Farah Fawzi Ali is an Egyptian-Filipina researcher, curator, and writer. Her written work can be found in Postscript Magazine, Global Art Daily, Sampaguita Press, Art Dubai, Ward Magazine, and Unootha Magazine. She is currently pursuing an MA in Museum and Critical Heritage Studies at Global Studies University, with a focus on the African continent. As a resident of the Bayt Al Mamzar 'Excess' Summer Writing Residency, Farah is currently creating a body of work focused on Filipino diaspora in the Gulf through magical realism, speculative fiction, poetry, and prose.
Noora Jabir is a postgraduate researcher at NYU Abu Dhabi with a degree in Arab Crossroad Studies. Her research largely focuses on the Indian Ocean world, exploring the construction, preservation, and expression of heritage in the region. She also helped create the MENASA (Middle East, North Africa, and South Asia) region’s first family business history database as a research assistant for the Family Business Histories Project.
Ahmad Makia is a geographer, author, and bookmaker. His work spans the fields of spatial studies and human geography, gender and identity, Arab and Islamic history and material philosophy. He is founder and creative director of HYPERHOUSE, a boutique publisher and editorial practice; Head of Publications at Sharjah Art Foundation, a contemporary arts organisation; and Architecture and Design Editor at Kaph Books. He has published essays in academic journals, magazines, artist books, zines, and online.
Sree (b.1998) is a third-generation Malayalee immigrant of the UAE who experiments with sound, film, sculpture, and installations that activate as performance. Their work predominantly engages with humans, archives, extra-terrestrials, and urban ecologies in order to inspect migrant modalities in the Gulf that challenge traditional and ‘global’ notions of majoritarianism, codedness, self-organisation, and indigeneity.
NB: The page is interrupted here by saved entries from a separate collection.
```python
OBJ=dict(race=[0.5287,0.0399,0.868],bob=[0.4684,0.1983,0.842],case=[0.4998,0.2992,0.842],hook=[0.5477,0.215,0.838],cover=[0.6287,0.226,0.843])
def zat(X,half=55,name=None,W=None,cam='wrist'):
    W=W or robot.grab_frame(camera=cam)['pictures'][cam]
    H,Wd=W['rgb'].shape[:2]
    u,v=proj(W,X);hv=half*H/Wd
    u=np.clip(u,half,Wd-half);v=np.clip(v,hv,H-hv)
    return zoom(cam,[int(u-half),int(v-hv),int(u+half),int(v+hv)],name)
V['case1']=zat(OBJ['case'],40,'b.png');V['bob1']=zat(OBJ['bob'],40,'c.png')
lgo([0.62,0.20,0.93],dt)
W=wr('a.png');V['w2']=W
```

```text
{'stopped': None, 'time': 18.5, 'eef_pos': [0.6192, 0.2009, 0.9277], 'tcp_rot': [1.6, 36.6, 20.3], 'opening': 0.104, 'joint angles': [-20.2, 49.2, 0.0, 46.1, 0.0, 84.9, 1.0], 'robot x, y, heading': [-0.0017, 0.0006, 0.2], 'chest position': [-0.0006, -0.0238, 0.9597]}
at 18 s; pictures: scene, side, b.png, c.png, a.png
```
Vamika Sinha is an independent arts and culture critic and Deputy Editor at Wasafiri. She holds an MA in Comparative Literature from SOAS, University of London and a BA from NYU Abu Dhabi. Born in India and raised in Botswana, she lives in London, and considers the UAE another home. Her research and critical interests include postcoloniality, migration, cosmopolitanism, the novel, and forms of dissident publishing. She is one of the founders of Postscript Magazine.
Deepak Unnikrishnan is a writer from Abu Dhabi. His award-winning Temporary People, a work of fiction about Gulf narratives steeped in Malayalee and South Asian lingo, set the base for his latest project, ‘Pettee’, a dance piece co-written and co-directed with the writer Karthika Naïr, composer Sarathy Korwar, and other movement-makers. He is an Associate Arts Professor at NYU Abu Dhabi, and he has two more books in him, no more.